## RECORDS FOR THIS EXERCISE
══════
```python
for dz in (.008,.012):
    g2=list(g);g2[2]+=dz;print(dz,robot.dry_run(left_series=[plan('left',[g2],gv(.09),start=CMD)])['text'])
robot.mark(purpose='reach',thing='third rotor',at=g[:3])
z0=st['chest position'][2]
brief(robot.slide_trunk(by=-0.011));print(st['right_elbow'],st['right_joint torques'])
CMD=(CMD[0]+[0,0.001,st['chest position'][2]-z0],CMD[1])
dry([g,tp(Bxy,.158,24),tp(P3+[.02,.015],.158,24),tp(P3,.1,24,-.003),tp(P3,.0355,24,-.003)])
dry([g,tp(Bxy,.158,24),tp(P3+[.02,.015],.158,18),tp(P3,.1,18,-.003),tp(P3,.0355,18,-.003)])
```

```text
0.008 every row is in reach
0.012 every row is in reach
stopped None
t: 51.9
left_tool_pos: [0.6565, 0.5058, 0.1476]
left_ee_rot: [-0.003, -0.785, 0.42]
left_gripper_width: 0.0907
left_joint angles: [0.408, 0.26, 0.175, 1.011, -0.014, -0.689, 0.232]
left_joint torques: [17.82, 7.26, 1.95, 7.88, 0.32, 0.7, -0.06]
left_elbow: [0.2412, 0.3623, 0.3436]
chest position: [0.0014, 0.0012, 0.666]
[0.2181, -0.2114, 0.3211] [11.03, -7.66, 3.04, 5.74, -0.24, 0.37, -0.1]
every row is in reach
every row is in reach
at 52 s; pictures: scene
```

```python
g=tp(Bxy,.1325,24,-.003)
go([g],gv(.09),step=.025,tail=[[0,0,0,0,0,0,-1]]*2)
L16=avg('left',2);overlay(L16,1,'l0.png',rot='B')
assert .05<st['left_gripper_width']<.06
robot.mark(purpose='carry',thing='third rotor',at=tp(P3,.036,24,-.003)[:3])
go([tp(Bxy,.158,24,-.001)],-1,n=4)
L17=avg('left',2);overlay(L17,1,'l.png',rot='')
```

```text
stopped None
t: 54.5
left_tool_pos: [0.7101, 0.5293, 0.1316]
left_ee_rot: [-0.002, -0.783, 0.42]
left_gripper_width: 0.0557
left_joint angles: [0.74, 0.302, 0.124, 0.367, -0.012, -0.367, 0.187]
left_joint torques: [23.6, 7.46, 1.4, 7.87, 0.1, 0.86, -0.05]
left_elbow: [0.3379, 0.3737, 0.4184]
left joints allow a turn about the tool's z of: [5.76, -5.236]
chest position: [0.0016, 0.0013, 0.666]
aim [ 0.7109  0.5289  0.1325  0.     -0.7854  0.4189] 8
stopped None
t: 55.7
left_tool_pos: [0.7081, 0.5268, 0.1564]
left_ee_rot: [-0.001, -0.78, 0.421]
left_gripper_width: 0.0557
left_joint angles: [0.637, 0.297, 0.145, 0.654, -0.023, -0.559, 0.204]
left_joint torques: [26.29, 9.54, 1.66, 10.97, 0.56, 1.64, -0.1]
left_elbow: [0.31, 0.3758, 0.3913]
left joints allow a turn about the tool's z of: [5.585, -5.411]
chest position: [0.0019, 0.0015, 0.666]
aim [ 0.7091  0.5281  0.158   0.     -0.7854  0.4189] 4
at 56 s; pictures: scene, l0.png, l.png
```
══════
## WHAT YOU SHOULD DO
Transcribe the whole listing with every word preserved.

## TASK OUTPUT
```python
for dz in (.008,.012):
    g2=list(g);g2[2]+=dz;print(dz,robot.dry_run(left_series=[plan('left',[g2],gv(.09),start=CMD)])['text'])
robot.mark(purpose='reach',thing='third rotor',at=g[:3])
z0=st['chest position'][2]
brief(robot.slide_trunk(by=-0.011));print(st['right_elbow'],st['right_joint torques'])
CMD=(CMD[0]+[0,0.001,st['chest position'][2]-z0],CMD[1])
dry([g,tp(Bxy,.158,24),tp(P3+[.02,.015],.158,24),tp(P3,.1,24,-.003),tp(P3,.0355,24,-.003)])
dry([g,tp(Bxy,.158,24),tp(P3+[.02,.015],.158,18),tp(P3,.1,18,-.003),tp(P3,.0355,18,-.003)])
```

```text
0.008 every row is in reach
0.012 every row is in reach
stopped None
t: 51.9
left_tool_pos: [0.6565, 0.5058, 0.1476]
left_ee_rot: [-0.003, -0.785, 0.42]
left_gripper_width: 0.0907
left_joint angles: [0.408, 0.26, 0.175, 1.011, -0.014, -0.689, 0.232]
left_joint torques: [17.82, 7.26, 1.95, 7.88, 0.32, 0.7, -0.06]
left_elbow: [0.2412, 0.3623, 0.3436]
chest position: [0.0014, 0.0012, 0.666]
[0.2181, -0.2114, 0.3211] [11.03, -7.66, 3.04, 5.74, -0.24, 0.37, -0.1]
every row is in reach
every row is in reach
at 52 s; pictures: scene
```

```python
g=tp(Bxy,.1325,24,-.003)
go([g],gv(.09),step=.025,tail=[[0,0,0,0,0,0,-1]]*2)
L16=avg('left',2);overlay(L16,1,'l0.png',rot='B')
assert .05<st['left_gripper_width']<.06
robot.mark(purpose='carry',thing='third rotor',at=tp(P3,.036,24,-.003)[:3])
go([tp(Bxy,.158,24,-.001)],-1,n=4)
L17=avg('left',2);overlay(L17,1,'l.png',rot='')
```

```text
stopped None
t: 54.5
left_tool_pos: [0.7101, 0.5293, 0.1316]
left_ee_rot: [-0.002, -0.783, 0.42]
left_gripper_width: 0.0557
left_joint angles: [0.74, 0.302, 0.124, 0.367, -0.012, -0.367, 0.187]
left_joint torques: [23.6, 7.46, 1.4, 7.87, 0.1, 0.86, -0.05]
left_elbow: [0.3379, 0.3737, 0.4184]
left joints allow a turn about the tool's z of: [5.76, -5.236]
chest position: [0.0016, 0.0013, 0.666]
aim [ 0.7109  0.5289  0.1325  0.     -0.7854  0.4189] 8
stopped None
t: 55.7
left_tool_pos: [0.7081, 0.5268, 0.1564]
left_ee_rot: [-0.001, -0.78, 0.421]
left_gripper_width: 0.0557
left_joint angles: [0.637, 0.297, 0.145, 0.654, -0.023, -0.559, 0.204]
left_joint torques: [26.29, 9.54, 1.66, 10.97, 0.56, 1.64, -0.1]
left_elbow: [0.31, 0.3758, 0.3913]
left joints allow a turn about the tool's z of: [5.585, -5.411]
chest position: [0.0019, 0.0015, 0.666]
aim [ 0.7091  0.5281  0.158   0.     -0.7854  0.4189] 4
at 56 s; pictures: scene, l0.png, l.png
```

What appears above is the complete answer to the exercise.